Je lis ton comm' et ça me donne encore + l'envie de ne rien manger.
Ne crois tu pas que je ne suis pas consciente que je risque gros pour ma santé voire ma mort prochaine ?
Je ne suis pas une pro-ana, je ne suis pas une fille au régime, je ne joue pas à un jeu, je suis malade, je le sais, j'ai pas tellement envie de me battre, et pourtant mon moral est au beau fixe alors à quoi ça sert. Moi,j'attends qu'il m'arrive malheur qu'on me mette une sonde dans le nez pour que je réalise ce que je me fais vivre chaque jour. C'est très fataliste de dire ça, je sais.

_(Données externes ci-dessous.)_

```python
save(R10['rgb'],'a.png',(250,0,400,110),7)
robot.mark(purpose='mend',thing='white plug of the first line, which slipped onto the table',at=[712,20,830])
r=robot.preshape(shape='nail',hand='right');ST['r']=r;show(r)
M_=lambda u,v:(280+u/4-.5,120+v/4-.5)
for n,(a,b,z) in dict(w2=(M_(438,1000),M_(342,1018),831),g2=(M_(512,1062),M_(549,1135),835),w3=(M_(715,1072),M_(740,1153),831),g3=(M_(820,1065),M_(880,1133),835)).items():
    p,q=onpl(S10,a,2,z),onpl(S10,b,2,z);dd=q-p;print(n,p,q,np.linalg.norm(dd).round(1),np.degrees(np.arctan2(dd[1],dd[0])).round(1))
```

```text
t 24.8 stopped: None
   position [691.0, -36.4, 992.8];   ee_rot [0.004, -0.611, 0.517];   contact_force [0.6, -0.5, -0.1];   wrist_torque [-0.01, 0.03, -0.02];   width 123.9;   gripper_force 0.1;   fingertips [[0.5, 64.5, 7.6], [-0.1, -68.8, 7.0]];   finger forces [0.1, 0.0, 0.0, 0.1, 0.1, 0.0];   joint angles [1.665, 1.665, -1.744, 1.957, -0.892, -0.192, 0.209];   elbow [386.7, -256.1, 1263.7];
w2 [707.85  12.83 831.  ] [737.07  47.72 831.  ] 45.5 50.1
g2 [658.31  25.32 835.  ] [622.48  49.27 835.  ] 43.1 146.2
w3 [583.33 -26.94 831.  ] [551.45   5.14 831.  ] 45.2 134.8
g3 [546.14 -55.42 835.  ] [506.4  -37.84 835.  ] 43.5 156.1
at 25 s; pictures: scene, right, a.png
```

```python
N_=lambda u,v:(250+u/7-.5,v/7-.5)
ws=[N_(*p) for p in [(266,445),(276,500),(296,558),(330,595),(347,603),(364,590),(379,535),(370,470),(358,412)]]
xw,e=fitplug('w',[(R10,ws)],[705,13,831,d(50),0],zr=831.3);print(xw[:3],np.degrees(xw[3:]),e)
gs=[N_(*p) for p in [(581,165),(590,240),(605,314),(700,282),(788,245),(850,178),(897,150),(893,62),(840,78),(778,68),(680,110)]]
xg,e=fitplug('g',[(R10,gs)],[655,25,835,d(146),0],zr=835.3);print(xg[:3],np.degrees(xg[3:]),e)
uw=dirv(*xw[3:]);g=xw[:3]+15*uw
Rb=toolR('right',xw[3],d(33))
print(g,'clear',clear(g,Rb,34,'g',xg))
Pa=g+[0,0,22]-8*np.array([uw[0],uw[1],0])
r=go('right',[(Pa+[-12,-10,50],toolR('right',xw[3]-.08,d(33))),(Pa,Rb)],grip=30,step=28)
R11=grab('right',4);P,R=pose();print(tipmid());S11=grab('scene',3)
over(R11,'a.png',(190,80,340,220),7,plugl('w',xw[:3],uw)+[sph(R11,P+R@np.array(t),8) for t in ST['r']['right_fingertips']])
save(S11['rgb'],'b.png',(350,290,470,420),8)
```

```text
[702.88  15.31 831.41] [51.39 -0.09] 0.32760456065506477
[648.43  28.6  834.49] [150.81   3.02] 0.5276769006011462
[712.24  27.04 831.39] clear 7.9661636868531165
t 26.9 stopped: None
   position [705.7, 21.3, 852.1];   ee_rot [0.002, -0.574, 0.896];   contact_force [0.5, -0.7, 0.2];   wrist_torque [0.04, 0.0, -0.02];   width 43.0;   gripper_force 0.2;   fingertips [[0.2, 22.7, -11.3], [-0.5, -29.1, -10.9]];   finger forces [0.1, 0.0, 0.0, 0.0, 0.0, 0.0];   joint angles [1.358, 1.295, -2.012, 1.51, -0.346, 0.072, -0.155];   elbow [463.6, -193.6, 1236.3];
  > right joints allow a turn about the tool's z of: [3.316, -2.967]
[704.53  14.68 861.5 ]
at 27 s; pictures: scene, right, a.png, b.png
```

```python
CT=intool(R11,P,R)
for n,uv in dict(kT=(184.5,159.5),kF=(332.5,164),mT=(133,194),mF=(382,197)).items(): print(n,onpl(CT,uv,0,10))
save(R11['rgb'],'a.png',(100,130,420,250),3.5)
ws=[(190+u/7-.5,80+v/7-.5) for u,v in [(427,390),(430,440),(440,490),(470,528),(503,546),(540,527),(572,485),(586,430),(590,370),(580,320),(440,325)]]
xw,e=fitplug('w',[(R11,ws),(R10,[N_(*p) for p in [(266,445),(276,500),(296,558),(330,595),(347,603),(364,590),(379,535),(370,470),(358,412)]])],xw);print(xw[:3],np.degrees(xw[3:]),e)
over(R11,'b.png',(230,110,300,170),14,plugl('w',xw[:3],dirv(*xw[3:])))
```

Personne ne doit le savoir, je dois juste faire croire que je suis une fille tout à fait normale. Je dois continuer à perdre c'est tout. Parce que c'est comme ça, c'est en moi, c'est gravé dans ma chair, mon âme, mon esprit, ma conscience, mon inconscience.
C'est en moi. C'est moi.
Pourtant, ce soir j'ai mangé. Comme tout les soirs, me direz-vous. Pourtant ce soir, j'ai été invitée par une copine et je n'ai pas voulu décliner l'invitation, parce que je voulais passer un bon moment avec elle. J'ai mangé des spaghettis bolognaise, le genre de truc que je ne mange jamais. C'était même bon, et pour une fois, ça ne m'a pas stressé. Comme quoi, je peux faire des fois abstraction de mes TCA , et être une fille normale.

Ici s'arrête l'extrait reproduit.